Mobile_AP_Rectangle 1

JEMBER, RADARJEMBER.ID –  Tahun baru Imlek adalah momen yang ditunggu-tunggu oleh masyarakat Tionghoa. Biasanya, semua keluarga berkumpul dan berbahagia sembari melaksanakan sembahyang bersama di tempat ibadah. Namun, pada perayaan Imlek kali ini, kondisinya berbeda dan tampak sepi. Hampir tak ada kerumunan keluarga. Seperti yang terlihat di Kelenteng Pay Lien San di Dusun Karang Asem, Desa Glagahwero, Kecamatan Panti.

Pantauan Jawa Pos Radar Jember, satu per satu umat yang memakai baju berwarna merah memasuki kelenteng. Sebagian ada yang membeli dupa di kelenteng terlebih dulu. Sebagian lagi membawanya dari rumah. Lalu, mereka melakukan sembahyang di dalam Tempat Ibadah Tri Dharma (TITD) tersebut.

Biasanya, seusai melakukan sembahyang, para jemaat melakukan tradisi makan-makan di ruang belakang kelenteng. Mereka menikmati sajian serta kudapan khas Imlek. Namun, kali ini tak seperti itu. Hidangan yang disajikan tak begitu banyak. Sebab, pengurus kelenteng sudah memprediksi jumlah jemaat yang datang tak sebanyak tahun-tahun sebelumnya.

Mobile_AP_Rectangle 2

Jemaat yang datang memang tak seramai tahun lalu. Mereka yang datang juga tak bergerombol satu keluarga. Yang datang hanya satu hingga tiga orang. Pada pukul 08.00, misalnya, total hanya 12 jemaat yang bersembahyamg. Padahal sebelumnya, di jam-jam tersebut jemaat yang hadir bisa mencapai ratusan.

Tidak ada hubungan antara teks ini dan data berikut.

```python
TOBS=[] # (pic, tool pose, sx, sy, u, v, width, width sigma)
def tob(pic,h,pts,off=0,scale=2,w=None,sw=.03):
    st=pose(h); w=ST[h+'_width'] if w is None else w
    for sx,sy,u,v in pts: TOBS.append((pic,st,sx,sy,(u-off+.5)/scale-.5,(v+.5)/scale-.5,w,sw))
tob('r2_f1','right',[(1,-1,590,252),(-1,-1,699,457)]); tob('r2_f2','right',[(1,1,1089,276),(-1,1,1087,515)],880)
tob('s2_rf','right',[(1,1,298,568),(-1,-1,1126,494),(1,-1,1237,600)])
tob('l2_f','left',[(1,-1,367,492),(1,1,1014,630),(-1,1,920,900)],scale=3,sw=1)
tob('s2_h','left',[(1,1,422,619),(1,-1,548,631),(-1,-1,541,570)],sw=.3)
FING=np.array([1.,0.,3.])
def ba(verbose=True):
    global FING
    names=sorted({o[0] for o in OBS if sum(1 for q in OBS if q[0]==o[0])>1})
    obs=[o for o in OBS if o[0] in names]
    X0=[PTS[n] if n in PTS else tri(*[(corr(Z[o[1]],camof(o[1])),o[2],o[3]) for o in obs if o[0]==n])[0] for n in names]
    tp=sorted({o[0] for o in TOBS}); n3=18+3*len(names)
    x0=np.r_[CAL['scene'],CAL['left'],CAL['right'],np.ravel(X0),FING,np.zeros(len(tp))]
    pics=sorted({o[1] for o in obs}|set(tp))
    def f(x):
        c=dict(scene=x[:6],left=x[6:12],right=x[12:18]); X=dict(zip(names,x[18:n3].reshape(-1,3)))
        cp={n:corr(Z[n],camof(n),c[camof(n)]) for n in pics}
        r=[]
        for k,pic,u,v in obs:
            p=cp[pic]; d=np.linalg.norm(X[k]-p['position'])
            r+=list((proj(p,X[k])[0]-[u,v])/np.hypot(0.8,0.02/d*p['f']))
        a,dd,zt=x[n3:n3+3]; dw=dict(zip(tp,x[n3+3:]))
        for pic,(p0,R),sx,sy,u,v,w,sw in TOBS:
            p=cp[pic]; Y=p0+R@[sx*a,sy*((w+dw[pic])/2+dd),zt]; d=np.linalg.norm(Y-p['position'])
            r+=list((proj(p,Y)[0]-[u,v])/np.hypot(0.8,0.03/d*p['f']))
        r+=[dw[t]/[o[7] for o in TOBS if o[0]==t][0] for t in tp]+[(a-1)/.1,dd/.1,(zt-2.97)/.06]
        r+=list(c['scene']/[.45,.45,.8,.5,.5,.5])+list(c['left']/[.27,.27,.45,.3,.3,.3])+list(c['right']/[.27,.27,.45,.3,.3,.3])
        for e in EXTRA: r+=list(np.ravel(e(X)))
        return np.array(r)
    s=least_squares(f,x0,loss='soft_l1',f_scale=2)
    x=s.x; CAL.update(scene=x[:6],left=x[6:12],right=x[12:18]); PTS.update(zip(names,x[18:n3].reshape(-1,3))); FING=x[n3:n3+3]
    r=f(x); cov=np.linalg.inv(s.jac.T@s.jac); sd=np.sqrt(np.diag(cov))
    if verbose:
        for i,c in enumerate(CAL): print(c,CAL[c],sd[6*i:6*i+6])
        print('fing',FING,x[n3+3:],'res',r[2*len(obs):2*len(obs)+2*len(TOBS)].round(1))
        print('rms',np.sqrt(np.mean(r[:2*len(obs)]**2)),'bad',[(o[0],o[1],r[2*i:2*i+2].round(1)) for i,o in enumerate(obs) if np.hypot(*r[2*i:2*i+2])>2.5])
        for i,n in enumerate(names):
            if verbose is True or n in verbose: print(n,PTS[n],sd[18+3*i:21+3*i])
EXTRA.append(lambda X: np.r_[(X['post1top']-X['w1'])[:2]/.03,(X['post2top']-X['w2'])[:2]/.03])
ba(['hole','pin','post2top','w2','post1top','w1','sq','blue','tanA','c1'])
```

Wakil Ketua Kelenteng Pay Lien San, Jap Swie Liong alias Hery Nofem Stadiono, mengatakan, perayaan Imlek tahun ini cukup sepi. Jemaatnya menyusut hingga tiga per empat. Di tahun normal, jumlah jemaat yang datang ke Kelenteng bisa mencapai 400 orang. “Sekarang mungkin hanya sekitar 100 orang,” ungkapnya, kemarin (12/2).

Jap Swie Liong menuturkan, penurunan jemaat memang terjadi sejak awal pandemi. Dan hingga sekarang, penurunan semakin banyak. Masyarakat Tionghoa juga melakukan pembatasan sosial, termasuk untuk datang ke tempat ibadah. “Para jemaat menyadari dengan imbauan agar tetap di rumah,” imbuhnya.

Dia menambahkan, pelaksanaan peribadatan dibuka hingga dua pekan ke depan. Namun, setiap umat yang datang hanya diperbolehkan untuk melakukan peribadatan secara pribadi dan tidak diizinkan berjemaat.

“Hakikatnya, ibadah ini dapat dilakukan di rumah. Namun, jika dikerjakan di kelenteng akan lebih khusyuk,” ungkap Melina, salah seorang jemaat asal Bondowoso yang melakukan sembahyang di Kelenteng Pay Lien San. Selama pandemi, dirinya mengaku lebih banyak sembahyang di rumah bersama keluarganya.

Biasanya, Melina mengaku, setiap Imlek dia bersama keluarga datang beramai-ramai ke Kelenteng Pay Lien San untuk sembahyang. Rumah ibadah ini dipilih karena diyakini sebagai kelenteng tertua, sehingga menjadikan ibadah lebih khusyuk. Namun, saat ini dia tidak bersama orang tua dan hanya bersama kakaknya saja. “Mama papa sembahyang di rumah karena pandemi. Kami wanti-wanti karena keduanya sudah tua,” ucapnya.

 

Simbol Kekuatan

Perayaan tahun baru Imlek 2752 yang jatuh pada 12 Februari 2021 menjadi awal mula berjalannya tahun kerbau logam bagi masyarakat Tionghoa. Setiap tahun, dalam kalender Tionghoa, selalu ada simbol binatang yang berjalan menjadi siklus setiap 12 tahun. Tahun kerbau logam memiliki segudang makna yang menjadi harapan untuk satu tahun ke depan. Jika pada Imlek sebelumnya memiliki simbol tikus yang bermakna kecerdikan, maka pada tahun kerbau ini dimaknai dengan kekuatan.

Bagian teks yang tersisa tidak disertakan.